Оказалось, что теория излучения заряда при сверхсветовой скорости весьма непроста. В 1947 году появилась статья В. Л. Гинзбурга и И. М. Франка, в которой рассматривалось излучение частицы, движущейся в пустоте по оси узкого канала. Впервые на возможность такого излучения указал выдающийся советский физик, академик Л. И. Мандельштам. Вот как он рассуждал.
Для излучения заряда при сверхсветовой скорости нет необходимости, чтобы частица двигалась в сплошной среде. Достаточно, чтобы она перемещалась по оси пустого цилиндрического канала внутри этой среды, излучение от этого не изменится. Необходимо только, чтобы диаметр канала был мал по сравнению с длиной волны излучаемого света. Действительно, собственное поле частицы, ее электромагнитные «одежды» имеют размер, не меньший, чем длина волны. Поэтому, если диаметр канала намного меньше этого размера, то электромагнитный шлейф движущегося в канале заряда «цепляется» за стенки и рассеивается на атомах среды. Сама же «голая» частица при этом не испытывает соударений. Другими словами, при движении частицы в узком канале она находится как бы в вакууме, тогда как сопровождающее ее электромагнитное поле просачивается сквозь стенки канала и распространяется в веществе. Это «собственное» поле хотя и принадлежит частице, но фактически управляется электромагнитными характеристиками вещества (его поляризуемостью, диэлектрической и магнитной проницаемостями). С точки зрения практических приложений такая физическая ситуация чрезвычайно важна, поскольку, используя движение частицы по оси канала, можно построить излучатель, который не портится из-за непосредственных соударений с атомами среды. По существу, разные варианты этой ситуации сегодня используются в релятивистской СВЧ-электронике и для генерации когерентного излучения с помощью пучков заряженных частиц.
Начиная с 1947 года В. Л. Гинзбург неоднократно возвращался к излучению частицы, движущейся в канале. Эта задача породила несколько замысловатых парадоксов и имеет, помимо практического, большое методическое значение. Именно ей посвящены научные статьи академика В. Л. Гинзбурга, написанные в самое последнее время.

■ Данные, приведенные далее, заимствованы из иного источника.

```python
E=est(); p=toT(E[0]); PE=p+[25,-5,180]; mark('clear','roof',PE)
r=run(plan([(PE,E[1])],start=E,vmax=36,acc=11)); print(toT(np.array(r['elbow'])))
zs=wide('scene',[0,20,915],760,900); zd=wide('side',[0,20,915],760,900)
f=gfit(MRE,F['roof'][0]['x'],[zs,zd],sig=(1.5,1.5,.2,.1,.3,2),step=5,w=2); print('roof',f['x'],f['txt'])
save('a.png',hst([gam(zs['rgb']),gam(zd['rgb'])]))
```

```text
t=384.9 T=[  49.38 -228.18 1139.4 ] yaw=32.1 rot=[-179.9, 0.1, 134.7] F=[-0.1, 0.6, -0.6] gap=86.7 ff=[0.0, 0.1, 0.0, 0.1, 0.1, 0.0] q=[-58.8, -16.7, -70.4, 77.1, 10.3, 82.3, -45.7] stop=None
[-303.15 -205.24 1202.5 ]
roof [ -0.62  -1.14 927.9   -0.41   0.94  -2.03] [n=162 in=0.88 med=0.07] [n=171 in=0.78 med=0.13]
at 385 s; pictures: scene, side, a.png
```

Стенки канала, вдоль которого движется частица, по существу, представляют собой границу раздела двух сред. Если радиус канала сделать очень большим, в пределе — бесконечным, то частица не будет чувствовать кривизны стенок («чувствительность» частицы ограничивается размерами ее электромагнитного шлейфа, то есть масштабом порядка длины излучаемой волны). Другими словами, заряд полетит вдоль плоской границы раздела. А что будет, если он вдруг вильнет и пересечет эту границу или по крайней мере уткнется в вещество? Оказывается, при этом возникнет новое и весьма своеобразное излучение, которое называется переходным Переходное излучение было открыто В. Л. Гинзбургом вместе с И. М. Франком «на бумаге» в 1945 году, за 13 лет до появления первого экспериментального исследования этого эффекта. Тот факт, что от предсказания интересного, универсального и полезного явления до попыток его обнаружить прошло столько лет, еще долго будет изумлять историков науки. Сам В. Л. Гинзбург склонен объяснять эту задержку «капризами моды», которые, к сожалению, нередко встречаются даже в физике.

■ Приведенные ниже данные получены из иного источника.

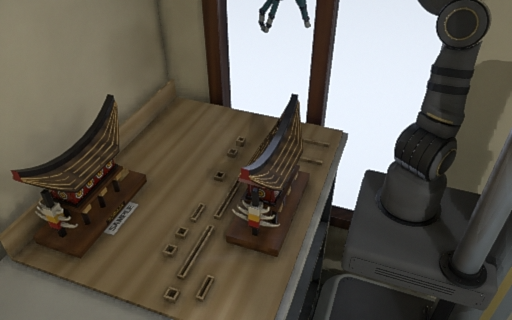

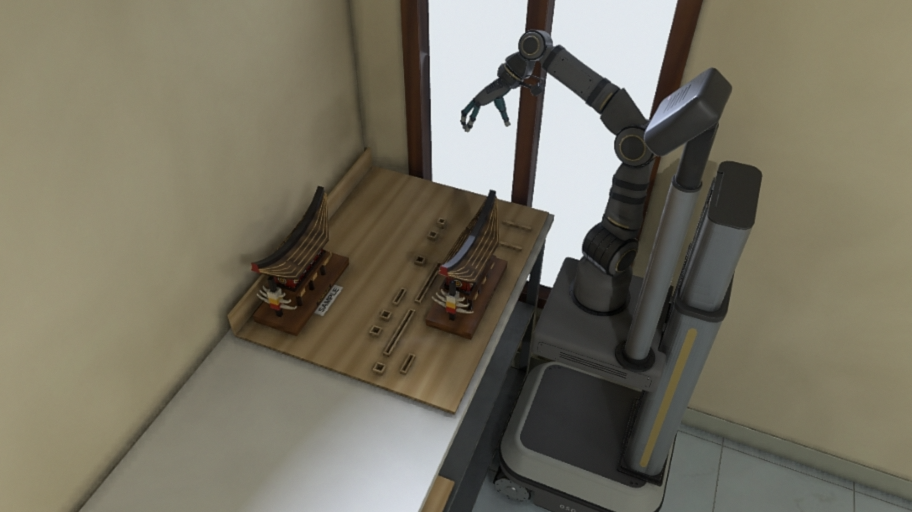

Так же, как излучение Вавилова-Черенкова, переходное излучение не связано с ускорением частицы. Это обстоятельство довольно долго смущало многих физиков, привыкших к мысли, что электромагнитное излучение всегда появляется в результате ускорения или торможения заряда. Однако в 1937 году И. Е. Тамм вместе с И. М. Франком, доказав нетормозной характер излучения Вавилова-Черенкова, разоблачили этот предрассудок, а в 1945 году В. Л. Гинзбург и И. М. Франк окончательно его «добили» предсказанием и расчетом переходного излучения. Оказалось, что, когда частица, двигаясь равномерно и прямолинейно, переходит из одной среды в другую, ее поле вынуждено срочно измениться. Такая перестройка поля и сопровождается излучением электромагнитных волн.

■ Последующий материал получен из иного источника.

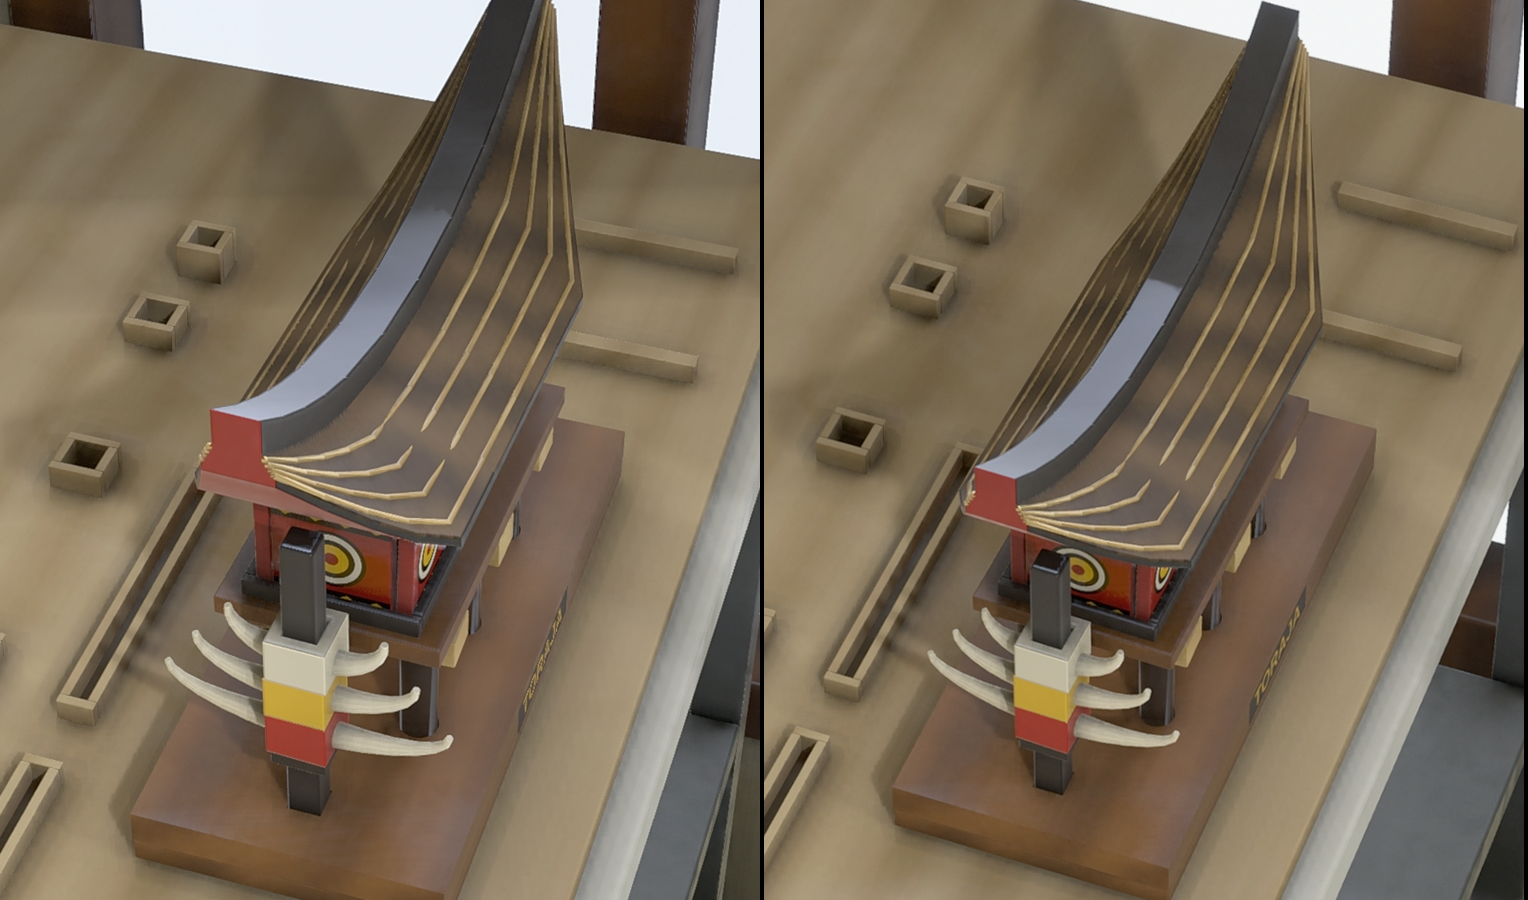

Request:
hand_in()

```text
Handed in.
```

Сегодня переходное излучение широко используется в ядерной физике, а также при исследовании космических лучей. Детекторы, работающие на переходном излучении, позволяют определить характеристики заряженных частиц с такими большими энергиями, при которых все другие методы регистрации теряют свою эффективность. Умозрительно предсказанный В. Л. Гинзбургом вместе с И. М. Франком эффект привел к появлению реально работающих «железок» — физических приборов нового типа.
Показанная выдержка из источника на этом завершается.